Alaska News

'Scared' bus passengers told troopers driver seemed drunk

A bus load of cruise ship passengers waited by the side of the Seward Highway for two hours after their driver was arrested for drunken driving, the arresting trooper said Monday.

Steven McKinley, 33, had a blood-alcohol level of 0.341 more than an hour after passengers first phoned for help, according to paperwork filed in state court in Seward. That's eight times the legal limit for a commercial driver.

"I've never seen this before. I've been with the troopers for 17 years," said Sgt. John Brown, who found McKinley walking away from his 46 passengers shortly after 9 a.m. Friday on the Seward Highway.

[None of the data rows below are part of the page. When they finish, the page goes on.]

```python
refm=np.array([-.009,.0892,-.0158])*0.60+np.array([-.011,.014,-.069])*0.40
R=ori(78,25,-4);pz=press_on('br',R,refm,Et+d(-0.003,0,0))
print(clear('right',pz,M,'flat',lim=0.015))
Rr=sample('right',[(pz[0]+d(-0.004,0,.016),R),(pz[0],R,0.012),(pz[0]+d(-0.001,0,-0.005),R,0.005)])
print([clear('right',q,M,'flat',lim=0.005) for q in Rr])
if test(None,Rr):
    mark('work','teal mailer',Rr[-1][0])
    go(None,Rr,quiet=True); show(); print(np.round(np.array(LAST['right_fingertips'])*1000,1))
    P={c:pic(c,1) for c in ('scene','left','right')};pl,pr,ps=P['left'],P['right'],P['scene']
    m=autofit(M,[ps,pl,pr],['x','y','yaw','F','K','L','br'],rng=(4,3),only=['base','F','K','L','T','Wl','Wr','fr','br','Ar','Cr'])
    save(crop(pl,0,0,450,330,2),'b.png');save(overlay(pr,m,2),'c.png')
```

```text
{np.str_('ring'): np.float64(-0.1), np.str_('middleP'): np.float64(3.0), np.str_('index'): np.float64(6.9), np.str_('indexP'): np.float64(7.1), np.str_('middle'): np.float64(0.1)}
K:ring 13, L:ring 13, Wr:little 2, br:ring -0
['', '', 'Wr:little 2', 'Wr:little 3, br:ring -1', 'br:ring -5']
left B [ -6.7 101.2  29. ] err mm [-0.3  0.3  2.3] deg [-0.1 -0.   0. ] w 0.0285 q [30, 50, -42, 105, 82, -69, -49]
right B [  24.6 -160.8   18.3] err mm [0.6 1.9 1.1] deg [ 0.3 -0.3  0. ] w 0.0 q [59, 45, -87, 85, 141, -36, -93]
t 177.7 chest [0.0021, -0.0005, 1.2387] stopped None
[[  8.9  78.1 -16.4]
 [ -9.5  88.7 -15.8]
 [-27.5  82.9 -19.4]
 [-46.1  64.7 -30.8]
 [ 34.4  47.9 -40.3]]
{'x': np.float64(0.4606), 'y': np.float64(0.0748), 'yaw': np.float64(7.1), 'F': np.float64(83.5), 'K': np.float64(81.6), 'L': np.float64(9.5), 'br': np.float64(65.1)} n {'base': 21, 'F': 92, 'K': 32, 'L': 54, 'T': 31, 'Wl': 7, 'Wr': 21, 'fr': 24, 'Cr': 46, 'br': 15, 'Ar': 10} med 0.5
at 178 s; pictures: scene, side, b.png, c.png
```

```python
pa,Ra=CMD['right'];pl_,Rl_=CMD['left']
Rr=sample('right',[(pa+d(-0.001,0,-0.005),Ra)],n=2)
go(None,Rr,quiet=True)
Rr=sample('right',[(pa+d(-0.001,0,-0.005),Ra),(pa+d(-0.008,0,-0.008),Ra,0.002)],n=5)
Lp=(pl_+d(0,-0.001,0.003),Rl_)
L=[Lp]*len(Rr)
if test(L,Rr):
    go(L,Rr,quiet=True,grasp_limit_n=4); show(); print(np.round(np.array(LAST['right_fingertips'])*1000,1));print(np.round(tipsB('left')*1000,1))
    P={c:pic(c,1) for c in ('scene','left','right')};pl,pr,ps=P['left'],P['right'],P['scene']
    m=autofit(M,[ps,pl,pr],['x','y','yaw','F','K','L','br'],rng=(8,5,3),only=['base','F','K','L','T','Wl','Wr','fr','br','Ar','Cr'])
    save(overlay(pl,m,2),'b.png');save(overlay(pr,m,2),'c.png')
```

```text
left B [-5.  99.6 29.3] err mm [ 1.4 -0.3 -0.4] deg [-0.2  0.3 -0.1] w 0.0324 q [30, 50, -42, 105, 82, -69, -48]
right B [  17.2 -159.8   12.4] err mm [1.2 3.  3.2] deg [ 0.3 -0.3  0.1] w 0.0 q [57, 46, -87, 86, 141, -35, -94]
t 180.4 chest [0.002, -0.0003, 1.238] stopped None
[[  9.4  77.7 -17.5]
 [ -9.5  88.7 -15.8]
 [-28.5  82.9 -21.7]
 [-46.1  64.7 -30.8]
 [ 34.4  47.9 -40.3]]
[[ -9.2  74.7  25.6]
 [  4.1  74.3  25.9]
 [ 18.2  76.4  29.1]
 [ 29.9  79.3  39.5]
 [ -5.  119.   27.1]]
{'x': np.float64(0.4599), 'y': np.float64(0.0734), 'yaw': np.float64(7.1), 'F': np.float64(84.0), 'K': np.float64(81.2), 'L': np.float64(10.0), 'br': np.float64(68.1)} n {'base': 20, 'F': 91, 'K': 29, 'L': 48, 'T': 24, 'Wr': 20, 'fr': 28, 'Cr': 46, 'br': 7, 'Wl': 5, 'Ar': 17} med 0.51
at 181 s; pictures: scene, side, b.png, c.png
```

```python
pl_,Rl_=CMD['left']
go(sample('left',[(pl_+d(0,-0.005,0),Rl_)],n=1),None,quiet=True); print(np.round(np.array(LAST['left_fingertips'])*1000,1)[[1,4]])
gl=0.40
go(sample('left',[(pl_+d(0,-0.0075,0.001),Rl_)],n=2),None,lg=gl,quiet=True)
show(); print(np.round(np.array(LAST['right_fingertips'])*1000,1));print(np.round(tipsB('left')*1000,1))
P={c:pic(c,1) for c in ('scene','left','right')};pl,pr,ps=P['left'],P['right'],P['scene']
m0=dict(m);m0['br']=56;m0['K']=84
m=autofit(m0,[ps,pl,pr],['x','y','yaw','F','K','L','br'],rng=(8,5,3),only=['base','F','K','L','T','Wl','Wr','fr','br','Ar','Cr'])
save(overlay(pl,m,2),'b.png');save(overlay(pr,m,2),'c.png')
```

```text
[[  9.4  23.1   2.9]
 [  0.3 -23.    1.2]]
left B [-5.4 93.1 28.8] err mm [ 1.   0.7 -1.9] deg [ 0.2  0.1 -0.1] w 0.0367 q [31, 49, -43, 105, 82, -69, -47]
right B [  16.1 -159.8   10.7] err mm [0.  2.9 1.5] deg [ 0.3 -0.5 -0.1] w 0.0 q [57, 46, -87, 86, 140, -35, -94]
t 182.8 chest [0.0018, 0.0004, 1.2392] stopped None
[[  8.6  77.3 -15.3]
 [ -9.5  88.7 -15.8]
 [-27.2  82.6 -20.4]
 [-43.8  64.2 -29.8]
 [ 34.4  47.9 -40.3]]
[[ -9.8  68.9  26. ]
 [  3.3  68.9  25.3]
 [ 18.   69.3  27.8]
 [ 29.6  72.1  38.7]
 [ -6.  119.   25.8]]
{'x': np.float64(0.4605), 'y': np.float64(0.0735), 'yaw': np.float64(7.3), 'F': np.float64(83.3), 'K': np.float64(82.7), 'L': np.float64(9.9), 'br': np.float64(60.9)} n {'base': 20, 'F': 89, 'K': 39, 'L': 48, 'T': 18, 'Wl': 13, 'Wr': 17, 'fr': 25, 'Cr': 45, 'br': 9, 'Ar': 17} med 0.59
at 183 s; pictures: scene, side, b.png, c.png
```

McKinley had been hired earlier in the month by Anchorage-based Alaska Cruise Transfer and Tours, a spokeswoman told The Associated Press. The business describes itself on its website as the "leading shuttle transportation company for all cruise lines in Alaska" and advertises $52 trips from Seward to Anchorage.

The passengers on McKinley's bus began calling 911 from the bus as it headed to Anchorage at 8:51 a.m. Friday, according to an affidavit written by Brown.

"McKinley had been weaving in his lane and went off the road briefly," the trooper wrote.

Shortly after 9 a.m., the passengers convinced McKinley to pull over near mile 12 of the Seward Highway, Brown wrote.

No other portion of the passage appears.